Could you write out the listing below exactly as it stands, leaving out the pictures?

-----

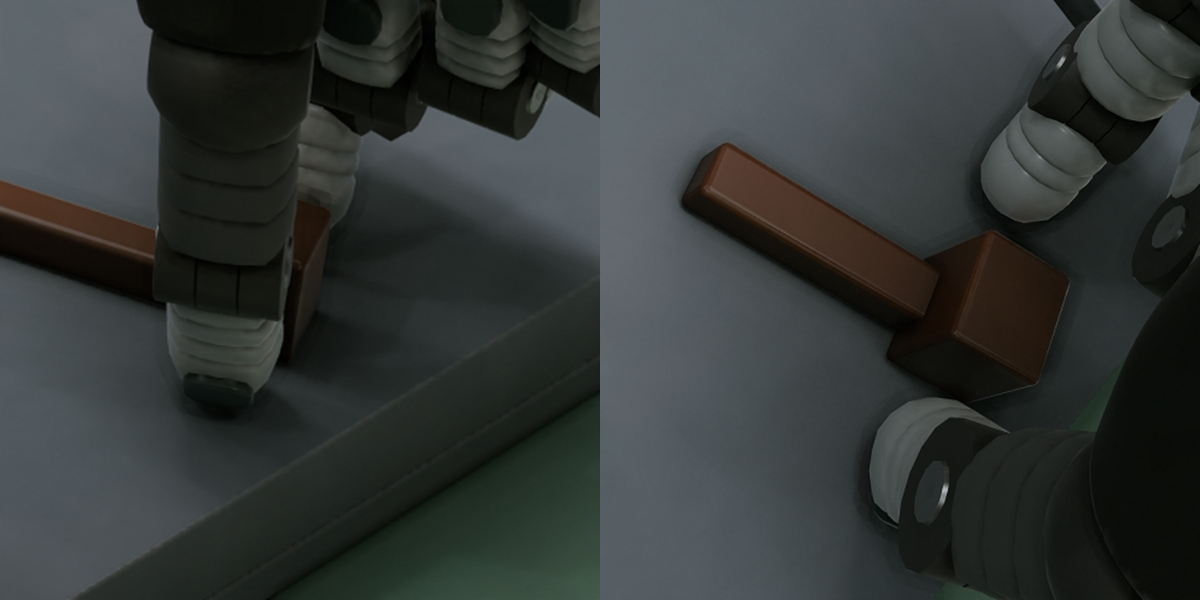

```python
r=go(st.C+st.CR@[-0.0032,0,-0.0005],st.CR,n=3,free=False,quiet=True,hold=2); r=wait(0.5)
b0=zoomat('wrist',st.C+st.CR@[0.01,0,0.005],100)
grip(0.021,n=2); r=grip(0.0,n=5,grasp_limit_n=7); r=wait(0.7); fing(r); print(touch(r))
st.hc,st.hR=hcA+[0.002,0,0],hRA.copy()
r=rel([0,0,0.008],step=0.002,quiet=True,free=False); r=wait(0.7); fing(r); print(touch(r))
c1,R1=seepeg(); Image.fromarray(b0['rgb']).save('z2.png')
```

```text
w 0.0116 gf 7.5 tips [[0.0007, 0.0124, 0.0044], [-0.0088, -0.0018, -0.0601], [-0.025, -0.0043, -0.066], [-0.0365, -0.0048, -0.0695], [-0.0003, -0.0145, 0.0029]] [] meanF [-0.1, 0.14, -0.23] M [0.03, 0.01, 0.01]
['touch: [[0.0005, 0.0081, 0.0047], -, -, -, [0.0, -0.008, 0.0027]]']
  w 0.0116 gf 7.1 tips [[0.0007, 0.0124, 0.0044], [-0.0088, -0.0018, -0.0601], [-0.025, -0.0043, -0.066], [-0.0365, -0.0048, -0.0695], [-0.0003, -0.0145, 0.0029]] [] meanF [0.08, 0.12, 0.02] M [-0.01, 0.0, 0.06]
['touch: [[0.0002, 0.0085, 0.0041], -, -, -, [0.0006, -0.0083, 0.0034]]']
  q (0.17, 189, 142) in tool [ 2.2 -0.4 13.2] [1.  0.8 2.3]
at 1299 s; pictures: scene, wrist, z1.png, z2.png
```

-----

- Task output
```python
r=go(st.C+st.CR@[-0.0032,0,-0.0005],st.CR,n=3,free=False,quiet=True,hold=2); r=wait(0.5)
b0=zoomat('wrist',st.C+st.CR@[0.01,0,0.005],100)
grip(0.021,n=2); r=grip(0.0,n=5,grasp_limit_n=7); r=wait(0.7); fing(r); print(touch(r))
st.hc,st.hR=hcA+[0.002,0,0],hRA.copy()
r=rel([0,0,0.008],step=0.002,quiet=True,free=False); r=wait(0.7); fing(r); print(touch(r))
c1,R1=seepeg(); Image.fromarray(b0['rgb']).save('z2.png')
```

```text
w 0.0116 gf 7.5 tips [[0.0007, 0.0124, 0.0044], [-0.0088, -0.0018, -0.0601], [-0.025, -0.0043, -0.066], [-0.0365, -0.0048, -0.0695], [-0.0003, -0.0145, 0.0029]] [] meanF [-0.1, 0.14, -0.23] M [0.03, 0.01, 0.01]
['touch: [[0.0005, 0.0081, 0.0047], -, -, -, [0.0, -0.008, 0.0027]]']
  w 0.0116 gf 7.1 tips [[0.0007, 0.0124, 0.0044], [-0.0088, -0.0018, -0.0601], [-0.025, -0.0043, -0.066], [-0.0365, -0.0048, -0.0695], [-0.0003, -0.0145, 0.0029]] [] meanF [0.08, 0.12, 0.02] M [-0.01, 0.0, 0.06]
['touch: [[0.0002, 0.0085, 0.0041], -, -, -, [0.0006, -0.0083, 0.0034]]']
  q (0.17, 189, 142) in tool [ 2.2 -0.4 13.2] [1.  0.8 2.3]
at 1299 s; pictures: scene, wrist, z1.png, z2.png
```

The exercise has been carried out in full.